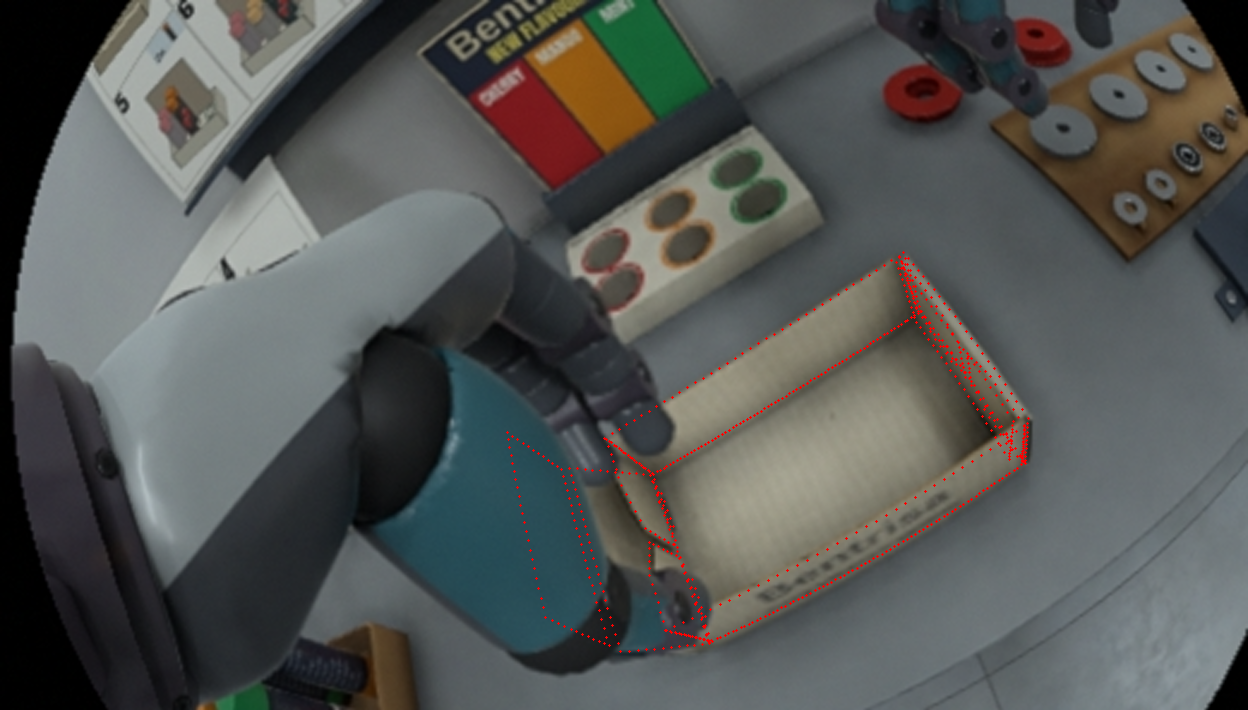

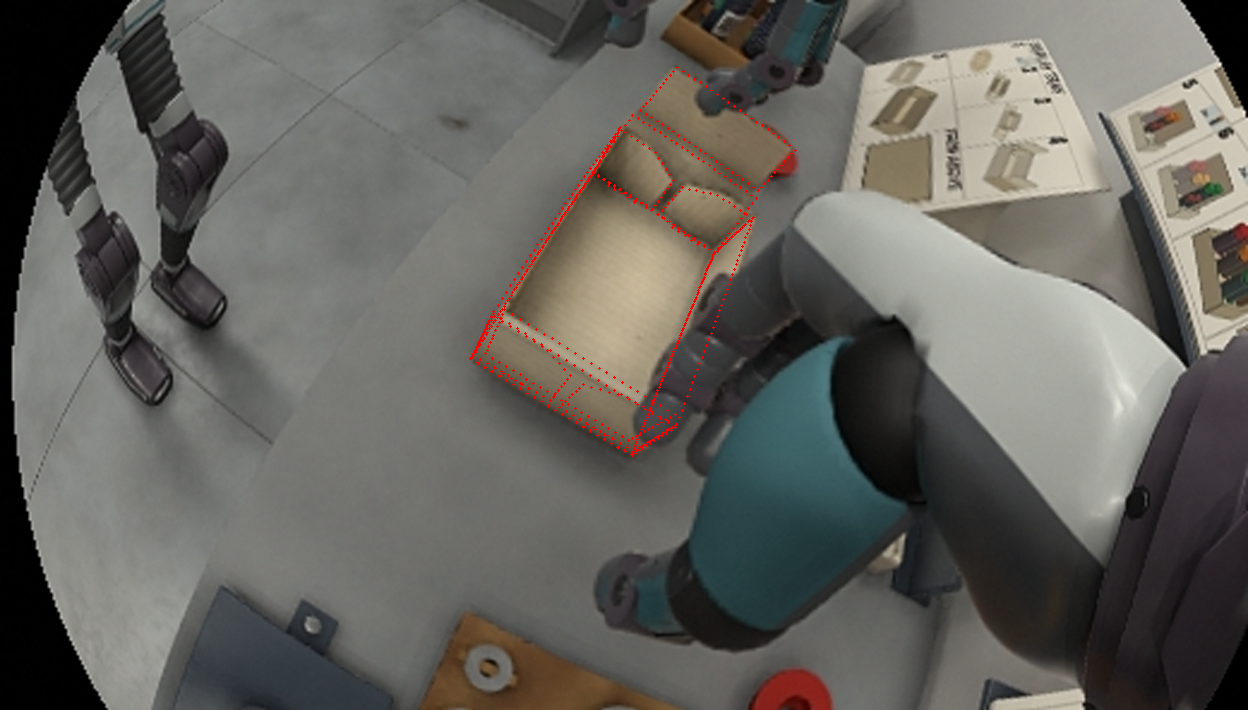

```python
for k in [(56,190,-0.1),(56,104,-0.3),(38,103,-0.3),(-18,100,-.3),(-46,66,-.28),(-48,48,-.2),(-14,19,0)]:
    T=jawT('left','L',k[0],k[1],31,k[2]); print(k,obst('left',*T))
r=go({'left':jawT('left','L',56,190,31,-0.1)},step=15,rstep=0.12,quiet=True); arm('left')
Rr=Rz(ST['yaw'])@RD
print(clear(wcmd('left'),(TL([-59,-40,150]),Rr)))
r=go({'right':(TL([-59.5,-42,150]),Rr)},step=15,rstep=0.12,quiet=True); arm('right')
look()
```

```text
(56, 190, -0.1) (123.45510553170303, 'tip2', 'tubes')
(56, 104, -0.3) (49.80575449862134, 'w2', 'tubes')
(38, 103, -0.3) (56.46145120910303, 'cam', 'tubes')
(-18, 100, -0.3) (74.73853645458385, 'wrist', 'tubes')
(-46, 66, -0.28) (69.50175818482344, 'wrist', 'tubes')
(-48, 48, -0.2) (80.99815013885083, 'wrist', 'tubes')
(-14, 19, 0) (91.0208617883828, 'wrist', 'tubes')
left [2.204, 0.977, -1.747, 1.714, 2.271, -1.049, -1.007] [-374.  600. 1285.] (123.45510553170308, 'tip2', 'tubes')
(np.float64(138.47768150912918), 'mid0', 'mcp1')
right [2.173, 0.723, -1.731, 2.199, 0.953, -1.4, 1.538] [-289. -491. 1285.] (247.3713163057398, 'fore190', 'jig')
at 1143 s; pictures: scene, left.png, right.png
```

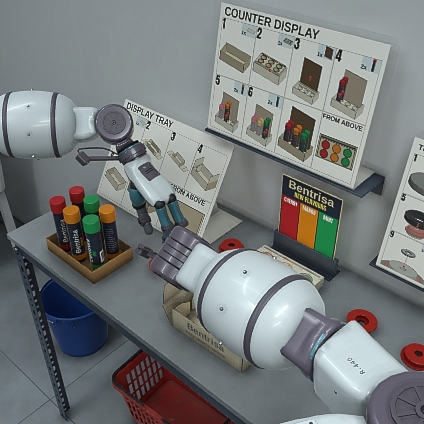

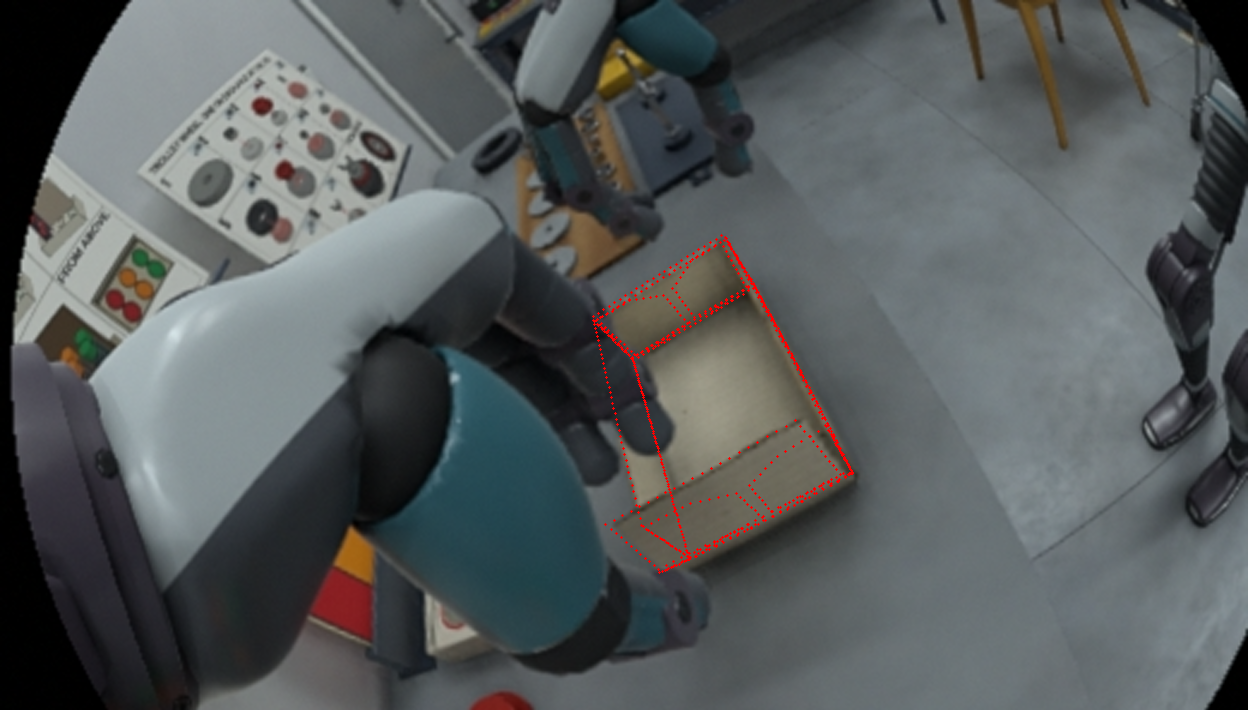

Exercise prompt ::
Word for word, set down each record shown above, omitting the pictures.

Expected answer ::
```python
for k in [(56,190,-0.1),(56,104,-0.3),(38,103,-0.3),(-18,100,-.3),(-46,66,-.28),(-48,48,-.2),(-14,19,0)]:
    T=jawT('left','L',k[0],k[1],31,k[2]); print(k,obst('left',*T))
r=go({'left':jawT('left','L',56,190,31,-0.1)},step=15,rstep=0.12,quiet=True); arm('left')
Rr=Rz(ST['yaw'])@RD
print(clear(wcmd('left'),(TL([-59,-40,150]),Rr)))
r=go({'right':(TL([-59.5,-42,150]),Rr)},step=15,rstep=0.12,quiet=True); arm('right')
look()
```

```text
(56, 190, -0.1) (123.45510553170303, 'tip2', 'tubes')
(56, 104, -0.3) (49.80575449862134, 'w2', 'tubes')
(38, 103, -0.3) (56.46145120910303, 'cam', 'tubes')
(-18, 100, -0.3) (74.73853645458385, 'wrist', 'tubes')
(-46, 66, -0.28) (69.50175818482344, 'wrist', 'tubes')
(-48, 48, -0.2) (80.99815013885083, 'wrist', 'tubes')
(-14, 19, 0) (91.0208617883828, 'wrist', 'tubes')
left [2.204, 0.977, -1.747, 1.714, 2.271, -1.049, -1.007] [-374.  600. 1285.] (123.45510553170308, 'tip2', 'tubes')
(np.float64(138.47768150912918), 'mid0', 'mcp1')
right [2.173, 0.723, -1.731, 2.199, 0.953, -1.4, 1.538] [-289. -491. 1285.] (247.3713163057398, 'fore190', 'jig')
at 1143 s; pictures: scene, left.png, right.png
```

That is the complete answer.